Rhodium and triphenylphosphine catalyst system has been used for the hydroformylation of soybean, safflower and linseed oils and their methyl esters. Polymer supported triphenylphosphine has been reported to efficiently catalyze the γ-addition of pronucleophiles to alkynoate. Triphenylphosphine reacts with hydrated ruthenium trichloride in methanol to afford [RuCl₂(PPh₃)₄], [RuCl₂(PPh₃)₃] and [RuCl₃(PPh₃)₂CH₃OH]. It participates in the Heck reaction of 4-bromoanisole and ethyl acrylate in ionic liquids.

Reactivity Profile

Triphenylphosphine reacts vigorously with oxidizing materials. .

Health Hazard

ACUTE/CHRONIC HAZARDS: Toxic; when heated to decomposition, emits highly toxic fumes of phosphine and POx.

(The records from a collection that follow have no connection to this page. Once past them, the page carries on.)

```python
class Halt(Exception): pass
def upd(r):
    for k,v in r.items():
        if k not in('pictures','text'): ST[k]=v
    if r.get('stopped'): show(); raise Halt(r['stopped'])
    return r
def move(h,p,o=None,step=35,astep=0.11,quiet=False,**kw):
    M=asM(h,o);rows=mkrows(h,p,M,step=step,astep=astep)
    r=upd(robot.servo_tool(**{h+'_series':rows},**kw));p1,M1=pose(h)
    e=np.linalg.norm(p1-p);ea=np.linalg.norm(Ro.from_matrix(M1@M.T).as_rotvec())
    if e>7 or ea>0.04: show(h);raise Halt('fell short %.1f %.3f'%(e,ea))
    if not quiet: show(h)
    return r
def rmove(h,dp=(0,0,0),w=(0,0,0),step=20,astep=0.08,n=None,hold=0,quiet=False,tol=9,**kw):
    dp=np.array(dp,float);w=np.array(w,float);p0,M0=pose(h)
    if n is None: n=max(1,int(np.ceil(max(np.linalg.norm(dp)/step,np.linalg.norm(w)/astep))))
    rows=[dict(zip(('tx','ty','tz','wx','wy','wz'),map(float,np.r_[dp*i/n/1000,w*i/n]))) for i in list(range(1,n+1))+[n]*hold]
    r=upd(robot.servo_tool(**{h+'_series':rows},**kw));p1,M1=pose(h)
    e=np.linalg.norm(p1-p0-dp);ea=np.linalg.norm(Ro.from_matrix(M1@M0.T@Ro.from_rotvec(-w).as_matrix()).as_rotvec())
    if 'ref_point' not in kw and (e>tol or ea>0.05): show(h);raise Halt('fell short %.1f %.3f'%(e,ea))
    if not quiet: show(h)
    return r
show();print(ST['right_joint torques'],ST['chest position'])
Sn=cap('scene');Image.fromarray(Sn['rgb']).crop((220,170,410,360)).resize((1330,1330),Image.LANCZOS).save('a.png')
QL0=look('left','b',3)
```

Flammability and Explosibility

Not classified

Safety Profile

Moderately toxic by ingestion. Mildly toxic by inhalation. A skin and eye irritant. Combustible when exposed to heat or flame. Slight explosion hazard in the form of vapor when exposed to flame. Can react vigorously with oxidizing materials. To fight fire, use dry chemical, fog, CO2. When heated to decomposition it emits highly toxic fumes of phosphne and POx. See also PHOSPHINE and PHENOL.

Purification Methods

It crystallises from hexane, MeOH, diethyl ether, CH2Cl2/hexane or 95% EtOH. Dry it at 65o/<1mm over CaSO4 or P2O5. Chromatograph it through alumina using (4:1) *benzene/CHCl3 as eluent. [Blau & Espenson et al. J Am Chem Soc 108 1962 1986, Buchanan et al. J Am Chem Soc 108 1537 1986, Randolph & Wrighton J Am Chem Soc 108 3366 1986, Asali et al. J Am Chem Soc 109 5386 1987.] It has also been crystallised twice from pet ether and 5 times from Et2O/EtOH to give m 80.5o. Alternatively, dissolve it in conc HCl, and upon dilution with H2O it separates because it is weakly basic, it is then crystallised from EtOH/Et2O. It recrystallises unchanged from AcOH. [Forward et al. J Chem Soc Suppl. p121 1949, Muller et al. J Am Chem Soc 78 3557 1956.] 3Ph3P.4HCl crystallises out when HCl gas is bubbled through an Et2O solution, it has m 70-73o, but recrystallises very slowly and is deliquescent. The hydriodide, made by adding Ph3P to hydriodic acid, is not hygroscopic and decomposes at ~100o. The chlorate (1:1) salt has m 165-167o, but decomposes slowly at 100o. All salts hydrolyse in H2O to give Ph3P [IR, UV: Sheldon & Tyree J Am Chem Soc 80 2117 1958, pK: Henderson & Streuli J Am Chem Soc 82 5791 1960, Kosolapoff, Organophosphorus Compounds, Wiley 1950]. [Beilstein 16 IV 951.] § Available commercially on a polystyrene or polyethyleneglycol support.